Energy costs and energy management; getting your employees onboard and measuring success

 In Electricity, Gas, Museums

Balancing your budget is a difficult and challenging thing to manage for all museums. Finding reliable ways to cut energy costs in both the short and long-term will help your organisation out, not only financially, but in terms of meeting your corporate social responsibility targets too.

There are numerous stories about the very sharp increase in gas and electricity costs encountered over the last few months. What’s more it is set to get worse. Continuing increases levied on energy by the government in pursuit of targets to reduce carbon emissions account for the bulk of the increases. Additionally, Climate Change Levy (CCL) is due to increase by 45% on electricity and 67% on gas next year, along with increases on other levies*

* Museums and other organisations registered as charities should benefit from a reduction in VAT. This means you should also be exempt from CCL. Contact us for details.

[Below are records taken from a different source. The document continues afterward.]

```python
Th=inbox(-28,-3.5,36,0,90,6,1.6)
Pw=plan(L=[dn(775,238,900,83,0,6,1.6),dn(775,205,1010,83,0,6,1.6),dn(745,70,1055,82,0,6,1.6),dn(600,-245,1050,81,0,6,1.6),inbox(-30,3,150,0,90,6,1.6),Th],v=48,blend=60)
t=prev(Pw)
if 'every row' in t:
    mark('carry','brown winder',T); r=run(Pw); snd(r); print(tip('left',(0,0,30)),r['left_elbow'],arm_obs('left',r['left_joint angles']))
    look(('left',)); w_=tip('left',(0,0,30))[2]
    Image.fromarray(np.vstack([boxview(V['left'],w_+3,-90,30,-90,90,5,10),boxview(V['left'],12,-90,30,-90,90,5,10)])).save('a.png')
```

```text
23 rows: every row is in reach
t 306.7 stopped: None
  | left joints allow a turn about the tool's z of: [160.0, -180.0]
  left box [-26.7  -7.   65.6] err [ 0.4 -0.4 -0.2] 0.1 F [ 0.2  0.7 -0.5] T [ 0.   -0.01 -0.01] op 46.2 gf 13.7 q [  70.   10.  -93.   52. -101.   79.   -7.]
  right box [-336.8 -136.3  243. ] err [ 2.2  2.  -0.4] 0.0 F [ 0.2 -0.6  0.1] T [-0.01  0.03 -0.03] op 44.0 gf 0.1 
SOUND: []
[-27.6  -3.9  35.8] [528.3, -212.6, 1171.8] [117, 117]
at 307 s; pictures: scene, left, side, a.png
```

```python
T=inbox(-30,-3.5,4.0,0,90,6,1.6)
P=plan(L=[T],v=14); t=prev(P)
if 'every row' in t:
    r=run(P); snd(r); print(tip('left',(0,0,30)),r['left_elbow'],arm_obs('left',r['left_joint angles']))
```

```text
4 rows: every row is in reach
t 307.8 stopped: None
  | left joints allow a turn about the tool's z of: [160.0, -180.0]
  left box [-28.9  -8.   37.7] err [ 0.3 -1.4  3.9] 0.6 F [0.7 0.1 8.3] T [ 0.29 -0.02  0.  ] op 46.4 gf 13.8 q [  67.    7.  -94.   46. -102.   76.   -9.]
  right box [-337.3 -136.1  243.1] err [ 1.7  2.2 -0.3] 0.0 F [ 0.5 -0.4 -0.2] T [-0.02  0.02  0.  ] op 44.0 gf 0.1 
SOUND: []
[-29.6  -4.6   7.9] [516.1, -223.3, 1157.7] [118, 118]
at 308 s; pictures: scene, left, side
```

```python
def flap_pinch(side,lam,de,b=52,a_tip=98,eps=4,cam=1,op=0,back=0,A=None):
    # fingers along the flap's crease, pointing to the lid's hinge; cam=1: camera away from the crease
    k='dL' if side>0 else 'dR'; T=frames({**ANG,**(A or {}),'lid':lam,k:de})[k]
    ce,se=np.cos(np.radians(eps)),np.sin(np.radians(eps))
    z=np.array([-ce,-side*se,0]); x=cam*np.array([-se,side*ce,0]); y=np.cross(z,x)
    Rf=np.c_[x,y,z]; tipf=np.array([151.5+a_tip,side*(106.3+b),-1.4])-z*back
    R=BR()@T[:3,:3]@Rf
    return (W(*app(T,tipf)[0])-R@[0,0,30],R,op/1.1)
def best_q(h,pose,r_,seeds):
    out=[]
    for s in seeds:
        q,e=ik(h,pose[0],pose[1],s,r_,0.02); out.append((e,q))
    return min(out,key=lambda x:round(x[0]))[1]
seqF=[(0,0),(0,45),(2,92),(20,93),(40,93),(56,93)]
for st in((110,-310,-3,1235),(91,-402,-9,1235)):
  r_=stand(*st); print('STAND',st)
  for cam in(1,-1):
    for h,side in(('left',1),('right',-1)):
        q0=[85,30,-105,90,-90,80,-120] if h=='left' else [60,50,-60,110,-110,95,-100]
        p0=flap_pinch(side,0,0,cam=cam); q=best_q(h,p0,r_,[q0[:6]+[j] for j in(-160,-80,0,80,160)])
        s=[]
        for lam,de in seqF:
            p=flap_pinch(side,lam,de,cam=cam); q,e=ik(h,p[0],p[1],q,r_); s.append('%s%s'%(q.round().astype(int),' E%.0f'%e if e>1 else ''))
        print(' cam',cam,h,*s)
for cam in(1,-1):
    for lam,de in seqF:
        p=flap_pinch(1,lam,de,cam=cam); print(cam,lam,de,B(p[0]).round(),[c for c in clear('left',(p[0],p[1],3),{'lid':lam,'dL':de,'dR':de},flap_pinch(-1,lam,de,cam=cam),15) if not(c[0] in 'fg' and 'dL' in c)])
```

Although many museums have relatively fixed energy costs, one of the biggest factors that will make a difference is the human element. By getting your employees on board with energy management, you are likely to see a decrease in the energy they use, and by making this a new norm within your buildings, you can ensure that this lower energy usage becomes a permanent feature of your operational management.

 

How to get your employees to reduce consumption

 

  1. Make it official policy

Your employees are more likely to respond and make behavioural changes if your museum announces things in a formal manner. So instead of politely asking people to use less energy, have an official piece of content produced along with a companywide meeting. Not only will the message seem more official, but employees will be more likely to take notice and act accordingly.

 

  1. Offer practical guidance

Employees are unlikely to behave differently if they do not know what the alternative should be, however, so to help your employees make positive changes they should be told the best way to act. As well as offering practical tips and guidance specific to your workplace, your employees should also be told why such changes need to be made, as placing their actions in context will give them a greater understanding of their personal responsibility.

 

  1. Monitor the progress made

When working towards a specific goal, people like to know their progress, as it can serve to motivate and encourage future actions. Businesses looking to reduce their energy consumption should post regular reports and updates about the progress being made, as it shows employees how their efforts are translating into results.

 

  1. Use Energy Management Systems

The old adage that if you can’t measure it you can’t manage it holds particularly true for Energy.  Every time you introduce a change of practice, or install more energy efficient equipment, you need to know how successful they are.